What is the meaning of changing the listening address from 127.0.0.1 to 127.0.0.53?

The entire 127.0.0.0/8 range is available for your computer alone, so changing to another address is just a way to let your computer not conflict with another program already listening on .1

1 Like

I have problems with paragraph 13 of the instructions above, the file can not be downloaded, and if you use the script from the original instructions, throws an error on the rc.common.
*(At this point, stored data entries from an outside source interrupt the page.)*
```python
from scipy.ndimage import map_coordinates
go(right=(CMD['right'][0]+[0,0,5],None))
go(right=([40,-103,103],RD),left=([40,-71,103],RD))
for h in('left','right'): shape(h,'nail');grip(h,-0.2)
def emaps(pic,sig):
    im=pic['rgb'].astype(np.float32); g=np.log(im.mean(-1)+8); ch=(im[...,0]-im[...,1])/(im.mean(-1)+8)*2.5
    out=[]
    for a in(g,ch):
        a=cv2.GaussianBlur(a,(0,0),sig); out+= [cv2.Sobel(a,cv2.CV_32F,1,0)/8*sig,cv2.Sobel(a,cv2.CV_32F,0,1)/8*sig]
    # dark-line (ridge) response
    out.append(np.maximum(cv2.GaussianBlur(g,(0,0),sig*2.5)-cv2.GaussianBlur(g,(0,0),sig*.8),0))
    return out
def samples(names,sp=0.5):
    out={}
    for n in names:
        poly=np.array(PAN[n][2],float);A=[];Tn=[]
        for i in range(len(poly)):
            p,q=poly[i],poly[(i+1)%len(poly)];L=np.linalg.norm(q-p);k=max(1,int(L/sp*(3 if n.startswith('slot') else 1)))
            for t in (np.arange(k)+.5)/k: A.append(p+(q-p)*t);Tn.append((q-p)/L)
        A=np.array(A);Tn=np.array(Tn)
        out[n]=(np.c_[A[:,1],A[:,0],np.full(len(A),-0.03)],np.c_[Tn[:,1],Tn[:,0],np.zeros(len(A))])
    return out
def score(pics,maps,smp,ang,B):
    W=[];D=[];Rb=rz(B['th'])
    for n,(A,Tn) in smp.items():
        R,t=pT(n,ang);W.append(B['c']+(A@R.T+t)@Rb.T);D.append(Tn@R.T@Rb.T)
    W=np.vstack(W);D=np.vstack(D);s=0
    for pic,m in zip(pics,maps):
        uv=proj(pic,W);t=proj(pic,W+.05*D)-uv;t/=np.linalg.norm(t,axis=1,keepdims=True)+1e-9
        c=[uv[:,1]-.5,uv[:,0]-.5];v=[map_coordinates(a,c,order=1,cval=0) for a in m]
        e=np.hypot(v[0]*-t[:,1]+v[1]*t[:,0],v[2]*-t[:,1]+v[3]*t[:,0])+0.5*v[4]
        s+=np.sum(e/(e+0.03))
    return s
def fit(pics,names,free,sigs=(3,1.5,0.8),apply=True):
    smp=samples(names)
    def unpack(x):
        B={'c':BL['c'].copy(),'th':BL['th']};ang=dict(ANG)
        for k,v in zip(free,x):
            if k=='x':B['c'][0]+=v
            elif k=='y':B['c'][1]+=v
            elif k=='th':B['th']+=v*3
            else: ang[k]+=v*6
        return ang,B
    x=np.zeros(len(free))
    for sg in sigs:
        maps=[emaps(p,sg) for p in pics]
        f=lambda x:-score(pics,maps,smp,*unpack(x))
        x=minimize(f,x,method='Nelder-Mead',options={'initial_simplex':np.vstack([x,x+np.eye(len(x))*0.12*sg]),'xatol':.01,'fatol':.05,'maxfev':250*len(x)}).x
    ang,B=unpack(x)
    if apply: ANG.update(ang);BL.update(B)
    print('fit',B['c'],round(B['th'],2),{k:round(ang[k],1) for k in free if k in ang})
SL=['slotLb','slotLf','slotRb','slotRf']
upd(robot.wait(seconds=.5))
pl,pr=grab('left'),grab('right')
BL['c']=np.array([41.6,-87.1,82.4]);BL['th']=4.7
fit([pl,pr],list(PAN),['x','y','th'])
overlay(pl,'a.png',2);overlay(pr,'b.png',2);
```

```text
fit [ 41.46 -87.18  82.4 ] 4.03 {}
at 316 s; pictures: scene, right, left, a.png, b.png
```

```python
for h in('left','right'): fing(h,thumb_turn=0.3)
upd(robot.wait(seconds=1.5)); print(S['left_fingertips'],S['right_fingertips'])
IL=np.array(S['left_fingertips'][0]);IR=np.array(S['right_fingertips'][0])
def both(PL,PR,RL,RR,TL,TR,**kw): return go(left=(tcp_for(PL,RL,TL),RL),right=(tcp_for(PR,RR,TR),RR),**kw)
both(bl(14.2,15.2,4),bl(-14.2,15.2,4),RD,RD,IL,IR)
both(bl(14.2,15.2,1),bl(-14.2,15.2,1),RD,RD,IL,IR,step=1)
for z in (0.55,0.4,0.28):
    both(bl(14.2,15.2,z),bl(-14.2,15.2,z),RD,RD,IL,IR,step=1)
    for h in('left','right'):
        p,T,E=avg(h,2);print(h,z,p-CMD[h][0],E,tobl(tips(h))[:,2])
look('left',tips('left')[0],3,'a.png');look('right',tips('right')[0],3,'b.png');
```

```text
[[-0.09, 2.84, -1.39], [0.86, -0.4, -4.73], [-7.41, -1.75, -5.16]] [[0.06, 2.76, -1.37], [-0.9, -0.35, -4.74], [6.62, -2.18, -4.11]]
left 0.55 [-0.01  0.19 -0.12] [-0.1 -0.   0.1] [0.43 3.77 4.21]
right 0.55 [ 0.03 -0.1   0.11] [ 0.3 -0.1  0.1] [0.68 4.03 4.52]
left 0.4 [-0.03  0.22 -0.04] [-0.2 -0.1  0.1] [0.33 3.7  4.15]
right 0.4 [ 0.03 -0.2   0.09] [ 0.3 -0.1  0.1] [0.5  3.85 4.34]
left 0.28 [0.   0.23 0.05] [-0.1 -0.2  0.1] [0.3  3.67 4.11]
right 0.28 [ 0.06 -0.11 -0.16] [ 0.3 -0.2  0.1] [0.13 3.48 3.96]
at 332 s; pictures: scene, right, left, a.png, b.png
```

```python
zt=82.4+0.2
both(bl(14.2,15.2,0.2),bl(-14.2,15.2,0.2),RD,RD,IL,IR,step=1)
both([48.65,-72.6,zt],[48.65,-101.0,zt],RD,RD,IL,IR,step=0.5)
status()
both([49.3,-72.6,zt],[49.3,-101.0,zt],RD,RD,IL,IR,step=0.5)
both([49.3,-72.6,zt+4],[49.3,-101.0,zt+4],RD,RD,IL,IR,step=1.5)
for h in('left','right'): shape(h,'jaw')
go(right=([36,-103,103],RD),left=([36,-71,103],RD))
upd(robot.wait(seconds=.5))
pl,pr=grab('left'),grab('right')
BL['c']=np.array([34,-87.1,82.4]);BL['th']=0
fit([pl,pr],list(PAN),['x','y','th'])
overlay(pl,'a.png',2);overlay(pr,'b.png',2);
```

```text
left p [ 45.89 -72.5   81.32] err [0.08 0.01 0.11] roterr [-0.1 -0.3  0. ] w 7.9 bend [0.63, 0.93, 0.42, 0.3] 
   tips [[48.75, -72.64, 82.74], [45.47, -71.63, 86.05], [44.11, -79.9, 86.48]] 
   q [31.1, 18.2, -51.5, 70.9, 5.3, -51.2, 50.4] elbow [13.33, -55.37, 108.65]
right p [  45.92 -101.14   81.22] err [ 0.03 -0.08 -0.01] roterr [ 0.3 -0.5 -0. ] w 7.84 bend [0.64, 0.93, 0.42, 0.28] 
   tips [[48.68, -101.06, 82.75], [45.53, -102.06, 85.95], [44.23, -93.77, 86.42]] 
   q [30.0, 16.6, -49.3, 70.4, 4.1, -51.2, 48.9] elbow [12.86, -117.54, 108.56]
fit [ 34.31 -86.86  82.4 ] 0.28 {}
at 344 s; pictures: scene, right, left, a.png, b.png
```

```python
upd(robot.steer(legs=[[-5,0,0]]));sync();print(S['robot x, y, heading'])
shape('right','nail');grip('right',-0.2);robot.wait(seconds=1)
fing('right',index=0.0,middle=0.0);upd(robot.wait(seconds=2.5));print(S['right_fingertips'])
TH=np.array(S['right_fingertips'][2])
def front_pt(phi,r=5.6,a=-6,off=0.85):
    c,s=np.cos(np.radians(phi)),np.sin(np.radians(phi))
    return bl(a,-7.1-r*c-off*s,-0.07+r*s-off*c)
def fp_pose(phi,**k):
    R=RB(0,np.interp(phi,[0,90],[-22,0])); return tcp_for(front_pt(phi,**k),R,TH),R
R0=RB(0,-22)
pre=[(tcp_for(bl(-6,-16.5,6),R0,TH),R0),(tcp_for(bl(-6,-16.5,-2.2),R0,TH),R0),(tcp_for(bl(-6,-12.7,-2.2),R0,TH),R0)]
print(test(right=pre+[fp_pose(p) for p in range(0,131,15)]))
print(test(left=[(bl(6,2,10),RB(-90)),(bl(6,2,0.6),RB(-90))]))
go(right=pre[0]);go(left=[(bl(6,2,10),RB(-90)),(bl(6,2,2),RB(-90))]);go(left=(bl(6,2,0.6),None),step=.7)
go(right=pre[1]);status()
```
Can someone lay out a script from this instruction?

What is this?

root@OpenWrt:~# /etc/init.d/dnscrypt-proxy enable
': No such file or directory.common

@vanyaindigo, in the future, you may wish to make a new thread for your issue instead of hijacking this one.

Also include more details.

  • Regarding the download, did you use HTTP?

I downloaded dnscrypt v2 manually

Please be more clear.

You manually downloaded:

  • to the router?
  • to your local machine?
  • to a USB stick?
  • from where/what URL?

The first, according to instructions:

The dnscrypt-proxy file is quite large, but can be compressed for a massive reduction of its size, from ~12 Mb down to ~2 Mb.

In order to do so, use UPX on any platform (Windows, Linux, macOS...) with the following command:

upx --lzma dnscrypt-proxy

The second:

Use scp to copy:

  • dnscrypt-proxy to /usr/sbin/
  • The modified dnscrypt-proxy.toml file to /etc/config/
  • This init.d file by @etam saved as /etc/init.d/dnscrypt-proxy

You are obviously missing the last step and the link is obsolete.